Tuesday, September 28, 2004

Reflection

(I've been saving this post as a draft since sunday, trying to get the words right. Like with most of my college term papers, the "aw screw it, it's fine" point has been reached)

Ever have the feeling like you finally know what you've been doing wrong and why you're in the funk you've been in? But it's a little late in the game to prevent some of the side effects of your actions? This is the feeling I've been having the last couple of days.

I have an attitude problem. I often expect the worst out of people and creating unrealistic expectations on the people around me, so that when I'm disappointed I can turn around and say "there! I was right!" So when I went through the most recent breakup a month ago, the girl in question wanted to remain friends. This wasn't a scenario that I have a lot of familiarity with. I was distrustful and leaned on her to hard, while at the same time got uptight and stopped listening, the very things that make me appealing as a good friend in the first place. She got impatient and stressed over me and some other things going on in her life. I didn't take the time to get over the loss of a romantic relationship, and was perpetually wanting more out of a regular friendship, then both of us getting frustrated when neither of us were getting what we wanted.

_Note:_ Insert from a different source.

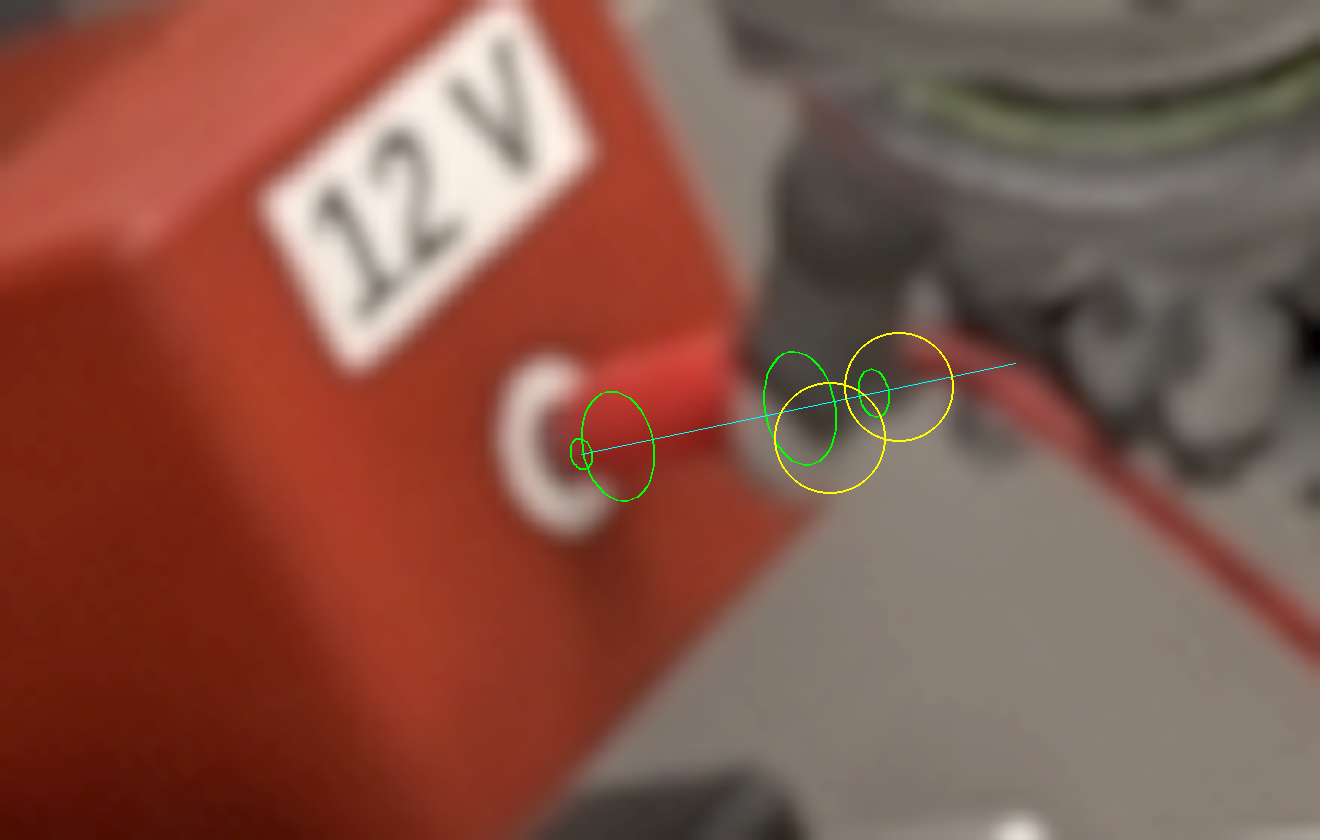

The irony is that both of us set things up and made the choices we did because we both really did want to be friends, real friends. But sometimes when you try and force something, you break it. I sure hope that the damage isn't permanent, especially now that I can honestly say I get it. It's sadly funny that now when things have blown up and such that I finally take the chance to relax, take a deep breath, and really listen to what she was telling me... and realize that I don't know as much as I think I do.

I'm happy right now. For no other reason than I choose to be. Whoever is reading this, I sure hope you're happy too. Life really is beautiful when you look up at the clouds instead of focusing on the mud that's on your feet.